By Ian Haylock
This is Oxford way and an early start — 0900. I reckon it was roughly 75–90 mins drive from Teddington so allowing for at least an extra half an hour journey time and wanting to be at the venue by 0800 meant leaving home around 0600. That meant getting out my pit, fuelling and hydrating at 0500 — on a Sunday ? I don’t think so. Luckily enough, my Mother in Law lives 30 minutes from Abingdon ( thanks Lynn for your hospitality ) , so the plan was to go there on the Saturday afternoon ( stopping off en route to do a brief recce of the race location at Abingdon ) and use this as my laying up point to rest up. I just bought myself an extra hour in bed. Get up at 0600, fuel and hydrate and leave 0700 ish to be there 0730 to park up and walk to the event for 0800. All went to plan.
When I arrived it was cold — great. Bang on what was needed, 9 degrees. On the downside it was windy. But I’ll take the wind rather than heat any day of the week. The pressure was off for this marathon, as I’d cracked my 3.30 ( only just 3:29 ) target for the year at London. I’d also got a late entry place and so had only 12 weeks to train and my 2 week summer holiday in Thailand was also coming up. In Thailand I tried running along the beach but it was bossed by a pack of stray dogs who ended up chasing me into the sea one morning — it was a warning, the beach is their office in the early hours. After that, I used to get up up at 0700 ( whilst the family were still in their pit ) and hit the treadmill and do about 10k in about 45–8 mins , then 10k on the bike ( holding 35 km/hr ) and 2k on the rower in about 7.20–30 ( 1.50–52 /500m rate ) — collapsing as I got off — quite a session.

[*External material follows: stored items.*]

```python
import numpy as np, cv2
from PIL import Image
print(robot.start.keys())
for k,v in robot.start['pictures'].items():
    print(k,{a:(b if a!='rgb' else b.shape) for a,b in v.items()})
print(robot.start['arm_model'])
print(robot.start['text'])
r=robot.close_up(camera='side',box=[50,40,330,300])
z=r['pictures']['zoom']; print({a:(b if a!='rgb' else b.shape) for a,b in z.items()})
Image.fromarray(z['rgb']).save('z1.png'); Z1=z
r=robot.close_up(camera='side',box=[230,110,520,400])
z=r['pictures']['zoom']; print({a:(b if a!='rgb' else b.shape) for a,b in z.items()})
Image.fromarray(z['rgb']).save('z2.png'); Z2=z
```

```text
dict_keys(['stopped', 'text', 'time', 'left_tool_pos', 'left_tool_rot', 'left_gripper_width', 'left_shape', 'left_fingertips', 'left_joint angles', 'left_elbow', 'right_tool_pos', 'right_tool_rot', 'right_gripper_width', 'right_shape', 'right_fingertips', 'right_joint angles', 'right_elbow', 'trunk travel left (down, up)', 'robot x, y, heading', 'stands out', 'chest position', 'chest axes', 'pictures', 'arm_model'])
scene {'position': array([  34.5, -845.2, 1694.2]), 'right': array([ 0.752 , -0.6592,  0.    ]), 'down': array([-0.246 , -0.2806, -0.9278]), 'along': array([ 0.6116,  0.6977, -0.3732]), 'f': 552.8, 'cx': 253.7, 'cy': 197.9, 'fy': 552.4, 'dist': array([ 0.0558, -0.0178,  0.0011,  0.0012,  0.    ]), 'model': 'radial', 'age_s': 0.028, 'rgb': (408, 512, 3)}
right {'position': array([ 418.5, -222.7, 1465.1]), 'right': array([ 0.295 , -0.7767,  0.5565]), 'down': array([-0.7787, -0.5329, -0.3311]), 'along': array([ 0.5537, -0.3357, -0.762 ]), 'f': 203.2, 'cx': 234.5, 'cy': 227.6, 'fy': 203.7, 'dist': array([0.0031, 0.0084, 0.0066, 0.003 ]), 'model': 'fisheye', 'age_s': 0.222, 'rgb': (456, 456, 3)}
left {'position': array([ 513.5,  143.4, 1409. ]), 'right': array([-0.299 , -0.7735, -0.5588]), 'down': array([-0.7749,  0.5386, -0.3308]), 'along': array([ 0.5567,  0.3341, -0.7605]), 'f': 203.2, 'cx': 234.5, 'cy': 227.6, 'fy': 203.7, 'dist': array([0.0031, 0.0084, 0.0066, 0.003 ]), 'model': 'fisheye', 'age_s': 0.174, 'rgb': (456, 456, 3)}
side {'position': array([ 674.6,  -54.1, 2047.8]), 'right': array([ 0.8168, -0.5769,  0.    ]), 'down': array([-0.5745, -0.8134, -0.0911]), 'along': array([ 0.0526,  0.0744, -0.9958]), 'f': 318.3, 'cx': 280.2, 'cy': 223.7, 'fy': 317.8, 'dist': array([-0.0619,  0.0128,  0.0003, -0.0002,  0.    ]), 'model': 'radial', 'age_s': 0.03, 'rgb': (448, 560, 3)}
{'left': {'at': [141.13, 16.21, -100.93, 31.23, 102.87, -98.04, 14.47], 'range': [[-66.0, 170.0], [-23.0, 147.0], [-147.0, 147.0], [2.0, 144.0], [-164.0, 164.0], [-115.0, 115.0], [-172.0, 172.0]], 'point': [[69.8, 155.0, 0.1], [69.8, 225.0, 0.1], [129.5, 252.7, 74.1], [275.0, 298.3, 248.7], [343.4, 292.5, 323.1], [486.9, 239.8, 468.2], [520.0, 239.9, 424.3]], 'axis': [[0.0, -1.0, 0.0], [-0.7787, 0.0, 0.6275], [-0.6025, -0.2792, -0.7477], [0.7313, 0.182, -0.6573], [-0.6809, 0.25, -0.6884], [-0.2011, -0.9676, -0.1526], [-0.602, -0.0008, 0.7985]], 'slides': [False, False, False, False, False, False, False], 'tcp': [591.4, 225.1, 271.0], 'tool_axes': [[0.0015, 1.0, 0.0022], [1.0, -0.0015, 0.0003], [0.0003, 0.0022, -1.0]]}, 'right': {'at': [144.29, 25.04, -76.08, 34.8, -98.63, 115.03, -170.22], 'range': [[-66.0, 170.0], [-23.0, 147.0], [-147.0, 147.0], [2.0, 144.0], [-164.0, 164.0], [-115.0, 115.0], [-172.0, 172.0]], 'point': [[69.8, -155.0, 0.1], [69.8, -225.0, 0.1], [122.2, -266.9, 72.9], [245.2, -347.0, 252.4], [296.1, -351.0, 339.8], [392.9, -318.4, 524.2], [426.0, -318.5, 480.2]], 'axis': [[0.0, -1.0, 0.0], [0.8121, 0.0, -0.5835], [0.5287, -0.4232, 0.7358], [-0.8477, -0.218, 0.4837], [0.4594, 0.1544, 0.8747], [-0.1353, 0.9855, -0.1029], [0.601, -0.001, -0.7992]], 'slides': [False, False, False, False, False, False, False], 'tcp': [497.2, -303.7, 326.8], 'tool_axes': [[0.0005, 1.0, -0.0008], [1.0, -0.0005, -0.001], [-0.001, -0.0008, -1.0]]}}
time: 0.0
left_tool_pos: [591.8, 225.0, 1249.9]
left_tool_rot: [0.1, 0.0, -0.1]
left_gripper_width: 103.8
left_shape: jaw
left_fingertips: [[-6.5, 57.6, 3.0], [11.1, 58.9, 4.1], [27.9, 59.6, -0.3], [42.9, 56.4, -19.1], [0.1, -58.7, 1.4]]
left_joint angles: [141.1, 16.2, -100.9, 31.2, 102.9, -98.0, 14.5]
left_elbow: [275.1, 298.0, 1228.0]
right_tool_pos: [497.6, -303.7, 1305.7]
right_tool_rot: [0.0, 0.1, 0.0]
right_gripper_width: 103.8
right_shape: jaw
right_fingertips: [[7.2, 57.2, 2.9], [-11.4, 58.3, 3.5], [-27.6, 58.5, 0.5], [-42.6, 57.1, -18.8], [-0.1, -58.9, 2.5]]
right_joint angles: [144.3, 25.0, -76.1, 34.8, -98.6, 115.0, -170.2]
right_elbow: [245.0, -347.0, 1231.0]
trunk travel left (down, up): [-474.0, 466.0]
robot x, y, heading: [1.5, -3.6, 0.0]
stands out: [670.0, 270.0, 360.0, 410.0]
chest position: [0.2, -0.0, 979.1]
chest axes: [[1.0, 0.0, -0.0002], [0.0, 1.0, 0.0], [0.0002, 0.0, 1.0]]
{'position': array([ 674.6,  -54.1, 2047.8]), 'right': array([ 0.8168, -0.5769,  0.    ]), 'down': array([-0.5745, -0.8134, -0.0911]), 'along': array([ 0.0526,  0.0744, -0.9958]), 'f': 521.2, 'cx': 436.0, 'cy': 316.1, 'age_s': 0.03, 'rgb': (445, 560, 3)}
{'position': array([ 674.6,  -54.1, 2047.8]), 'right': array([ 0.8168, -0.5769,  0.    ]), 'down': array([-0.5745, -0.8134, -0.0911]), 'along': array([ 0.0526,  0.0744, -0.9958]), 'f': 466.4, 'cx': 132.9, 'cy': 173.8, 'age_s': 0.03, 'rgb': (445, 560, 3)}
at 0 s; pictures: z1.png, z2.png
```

In the evenings 800m- 1 mile swim whilst the kids had some down time before the evening meal. The pool was huge, 80m long ( and you know about it ) , biggest pool in Thailand.
Fast forward , back to the UK and Abingdon . Only about 10 weeks out I had to build the long run mileage up to about 22 miles in 6–7 weeks ( need a 3 week taper for race day ). I already had a base of about of about 10 miles, so went to 13m, then 16m, then made sure I had 3 runs in training above 20 miles to get my head right and know what the pain felt like. Two of the 21 mile runs were bad — I’d stepped up mileage too quickly: was ok to about 15m but a nagging hamstring injury kept surfacing. Rather than stopping , I just cut the pace 30 secs from 8 min/mile to 8.30/mile and completed those sessions. Confidence was bad. On the final long run it went to plan — I did about 23 miles and held 7.55 pace. In between the key long runs I did 4 sessions a week , mainly 10ks at easy 7.30s pace mixed up with some faster stuff. 3 weeks to go , I tapered the distance but sharpened up on the speed. I did the cabbage Patch 10 mile the week before: 10 miles in 70 mins ( 7 min/mile ) . That week, I rested up and did 3 light sessions ( 3 miles at a time, some strides ).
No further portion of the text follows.